100 years ago in Spokane: Lumbermen threaten to fire non-citizens who evaded service in World War I

 (Samantha Malott)

Lumber companies in the Local Legion of Loggers and Lumbermen (the Four L’s) declared that they would fire any employee who was an “alien slacker.”

By that, they meant any man who “evaded service in the army by reason of his alien citizenship.”

The employers were asked to obtain a list from local draft boards showing which employees might fit that category.

The Four L’s organization claimed to represent about 90 percent of the logging industry in the region.

From the flu beat: City health officer Dr. J.B. Anderson made a chilling prediction.

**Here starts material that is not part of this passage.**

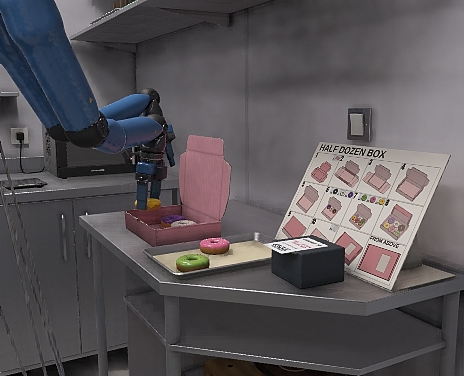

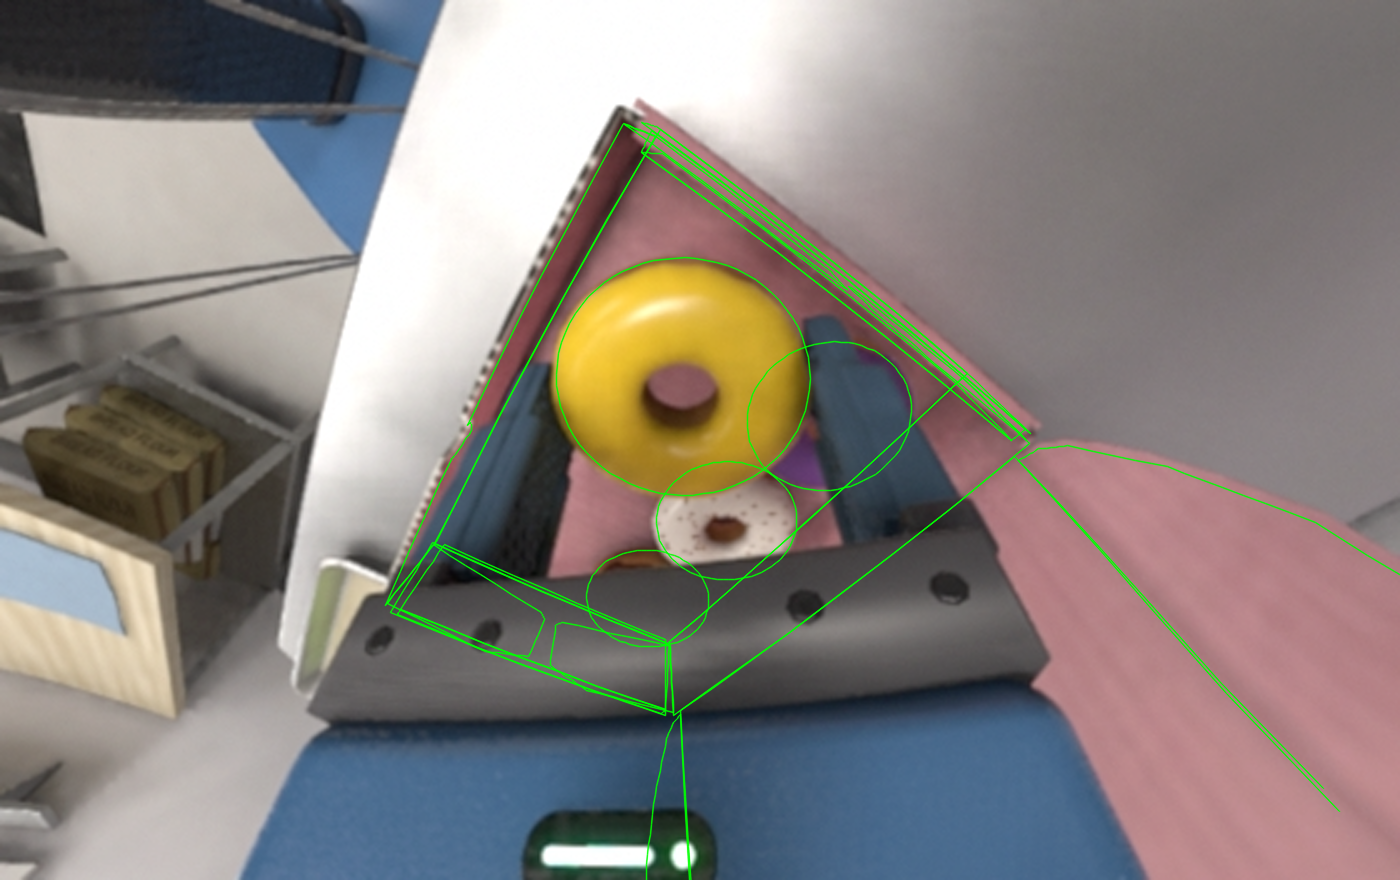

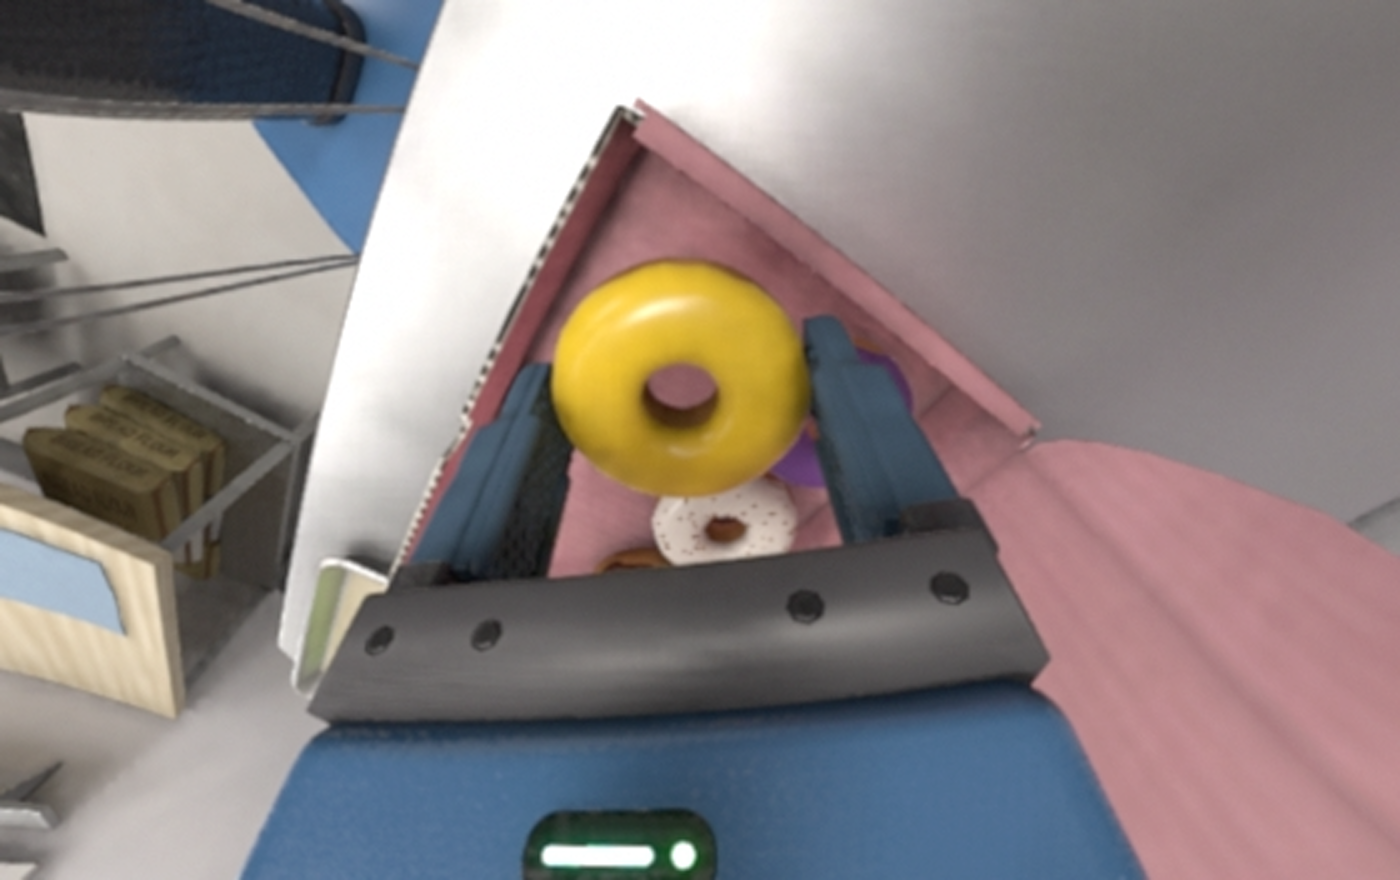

“Not only will influenza remain with Spokane until summer comes, but there will be another epidemic of the disease next and following waters,” he said.

However, he was not overly concerned about the recent resurgence in reported flu cases. He said the numbers were misleading for two reasons. First, he said that he believed many people were now referring to any common cold as the flu. Second, doctors also were reporting these cases as the flu, out of an excess of caution.

He said the death rate was a more telling number. “As long as the death rate is kept down, there is no danger in the situation. The death rate has not gone up.”

Yet the flu was still taking a toll. On the same day, Evelyn Gardner, 17, a North Central High School sophomore, died of pneumonia following the flu.